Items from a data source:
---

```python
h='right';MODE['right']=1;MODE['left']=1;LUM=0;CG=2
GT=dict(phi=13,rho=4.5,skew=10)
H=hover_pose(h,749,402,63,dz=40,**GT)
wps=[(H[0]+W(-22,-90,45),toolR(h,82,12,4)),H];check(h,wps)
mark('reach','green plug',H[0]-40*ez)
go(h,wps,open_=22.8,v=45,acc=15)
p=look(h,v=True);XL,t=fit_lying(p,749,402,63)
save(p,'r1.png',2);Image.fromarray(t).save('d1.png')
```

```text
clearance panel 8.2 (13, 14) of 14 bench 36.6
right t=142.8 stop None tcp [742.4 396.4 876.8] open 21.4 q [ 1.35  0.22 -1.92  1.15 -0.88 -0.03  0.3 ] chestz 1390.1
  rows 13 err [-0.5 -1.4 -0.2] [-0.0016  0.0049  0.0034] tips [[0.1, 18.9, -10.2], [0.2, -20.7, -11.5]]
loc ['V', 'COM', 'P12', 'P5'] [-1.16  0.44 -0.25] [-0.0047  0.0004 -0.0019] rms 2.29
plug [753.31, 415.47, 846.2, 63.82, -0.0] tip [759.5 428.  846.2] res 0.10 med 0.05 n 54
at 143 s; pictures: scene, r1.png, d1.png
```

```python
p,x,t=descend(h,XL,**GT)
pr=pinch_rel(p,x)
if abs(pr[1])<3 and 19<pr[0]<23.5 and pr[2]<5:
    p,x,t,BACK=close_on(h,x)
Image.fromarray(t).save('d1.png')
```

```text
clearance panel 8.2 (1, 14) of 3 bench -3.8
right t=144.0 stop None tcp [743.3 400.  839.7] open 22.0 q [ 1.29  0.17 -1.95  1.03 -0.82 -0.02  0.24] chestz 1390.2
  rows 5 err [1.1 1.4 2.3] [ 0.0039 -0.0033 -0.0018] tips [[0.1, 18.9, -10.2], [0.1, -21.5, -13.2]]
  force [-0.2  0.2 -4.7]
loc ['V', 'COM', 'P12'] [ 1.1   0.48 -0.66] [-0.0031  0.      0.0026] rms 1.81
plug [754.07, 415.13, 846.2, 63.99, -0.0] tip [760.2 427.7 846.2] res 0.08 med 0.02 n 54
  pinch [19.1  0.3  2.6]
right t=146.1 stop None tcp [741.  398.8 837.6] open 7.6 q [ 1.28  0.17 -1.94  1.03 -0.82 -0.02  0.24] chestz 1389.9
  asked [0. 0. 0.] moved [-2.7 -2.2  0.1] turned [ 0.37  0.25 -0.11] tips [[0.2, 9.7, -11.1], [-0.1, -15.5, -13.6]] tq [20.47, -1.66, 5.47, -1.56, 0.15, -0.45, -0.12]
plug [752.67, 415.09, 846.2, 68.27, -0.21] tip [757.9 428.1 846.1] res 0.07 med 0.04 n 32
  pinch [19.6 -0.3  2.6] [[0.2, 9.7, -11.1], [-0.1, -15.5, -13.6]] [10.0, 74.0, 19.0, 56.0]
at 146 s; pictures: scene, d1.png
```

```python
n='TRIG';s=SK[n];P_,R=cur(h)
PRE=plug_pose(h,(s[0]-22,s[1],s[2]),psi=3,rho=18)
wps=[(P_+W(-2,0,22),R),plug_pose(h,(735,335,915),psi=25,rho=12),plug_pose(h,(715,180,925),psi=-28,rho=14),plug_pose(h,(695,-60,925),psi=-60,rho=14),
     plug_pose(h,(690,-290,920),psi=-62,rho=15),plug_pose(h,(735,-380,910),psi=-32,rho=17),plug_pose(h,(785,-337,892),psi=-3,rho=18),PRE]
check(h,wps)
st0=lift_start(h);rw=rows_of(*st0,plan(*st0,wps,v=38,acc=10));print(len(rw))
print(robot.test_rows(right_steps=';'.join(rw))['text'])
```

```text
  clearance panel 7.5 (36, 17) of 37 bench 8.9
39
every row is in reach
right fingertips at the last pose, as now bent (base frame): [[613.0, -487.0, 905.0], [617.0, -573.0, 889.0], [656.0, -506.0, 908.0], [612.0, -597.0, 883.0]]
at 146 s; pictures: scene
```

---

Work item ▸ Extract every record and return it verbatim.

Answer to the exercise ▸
```python
h='right';MODE['right']=1;MODE['left']=1;LUM=0;CG=2
GT=dict(phi=13,rho=4.5,skew=10)
H=hover_pose(h,749,402,63,dz=40,**GT)
wps=[(H[0]+W(-22,-90,45),toolR(h,82,12,4)),H];check(h,wps)
mark('reach','green plug',H[0]-40*ez)
go(h,wps,open_=22.8,v=45,acc=15)
p=look(h,v=True);XL,t=fit_lying(p,749,402,63)
save(p,'r1.png',2);Image.fromarray(t).save('d1.png')
```

```text
clearance panel 8.2 (13, 14) of 14 bench 36.6
right t=142.8 stop None tcp [742.4 396.4 876.8] open 21.4 q [ 1.35  0.22 -1.92  1.15 -0.88 -0.03  0.3 ] chestz 1390.1
  rows 13 err [-0.5 -1.4 -0.2] [-0.0016  0.0049  0.0034] tips [[0.1, 18.9, -10.2], [0.2, -20.7, -11.5]]
loc ['V', 'COM', 'P12', 'P5'] [-1.16  0.44 -0.25] [-0.0047  0.0004 -0.0019] rms 2.29
plug [753.31, 415.47, 846.2, 63.82, -0.0] tip [759.5 428.  846.2] res 0.10 med 0.05 n 54
at 143 s; pictures: scene, r1.png, d1.png
```

```python
p,x,t=descend(h,XL,**GT)
pr=pinch_rel(p,x)
if abs(pr[1])<3 and 19<pr[0]<23.5 and pr[2]<5:
    p,x,t,BACK=close_on(h,x)
Image.fromarray(t).save('d1.png')
```

```text
clearance panel 8.2 (1, 14) of 3 bench -3.8
right t=144.0 stop None tcp [743.3 400.  839.7] open 22.0 q [ 1.29  0.17 -1.95  1.03 -0.82 -0.02  0.24] chestz 1390.2
  rows 5 err [1.1 1.4 2.3] [ 0.0039 -0.0033 -0.0018] tips [[0.1, 18.9, -10.2], [0.1, -21.5, -13.2]]
  force [-0.2  0.2 -4.7]
loc ['V', 'COM', 'P12'] [ 1.1   0.48 -0.66] [-0.0031  0.      0.0026] rms 1.81
plug [754.07, 415.13, 846.2, 63.99, -0.0] tip [760.2 427.7 846.2] res 0.08 med 0.02 n 54
  pinch [19.1  0.3  2.6]
right t=146.1 stop None tcp [741.  398.8 837.6] open 7.6 q [ 1.28  0.17 -1.94  1.03 -0.82 -0.02  0.24] chestz 1389.9
  asked [0. 0. 0.] moved [-2.7 -2.2  0.1] turned [ 0.37  0.25 -0.11] tips [[0.2, 9.7, -11.1], [-0.1, -15.5, -13.6]] tq [20.47, -1.66, 5.47, -1.56, 0.15, -0.45, -0.12]
plug [752.67, 415.09, 846.2, 68.27, -0.21] tip [757.9 428.1 846.1] res 0.07 med 0.04 n 32
  pinch [19.6 -0.3  2.6] [[0.2, 9.7, -11.1], [-0.1, -15.5, -13.6]] [10.0, 74.0, 19.0, 56.0]
at 146 s; pictures: scene, d1.png
```

```python
n='TRIG';s=SK[n];P_,R=cur(h)
PRE=plug_pose(h,(s[0]-22,s[1],s[2]),psi=3,rho=18)
wps=[(P_+W(-2,0,22),R),plug_pose(h,(735,335,915),psi=25,rho=12),plug_pose(h,(715,180,925),psi=-28,rho=14),plug_pose(h,(695,-60,925),psi=-60,rho=14),
     plug_pose(h,(690,-290,920),psi=-62,rho=15),plug_pose(h,(735,-380,910),psi=-32,rho=17),plug_pose(h,(785,-337,892),psi=-3,rho=18),PRE]
check(h,wps)
st0=lift_start(h);rw=rows_of(*st0,plan(*st0,wps,v=38,acc=10));print(len(rw))
print(robot.test_rows(right_steps=';'.join(rw))['text'])
```

```text
  clearance panel 7.5 (36, 17) of 37 bench 8.9
39
every row is in reach
right fingertips at the last pose, as now bent (base frame): [[613.0, -487.0, 905.0], [617.0, -573.0, 889.0], [656.0, -506.0, 908.0], [612.0, -597.0, 883.0]]
at 146 s; pictures: scene
```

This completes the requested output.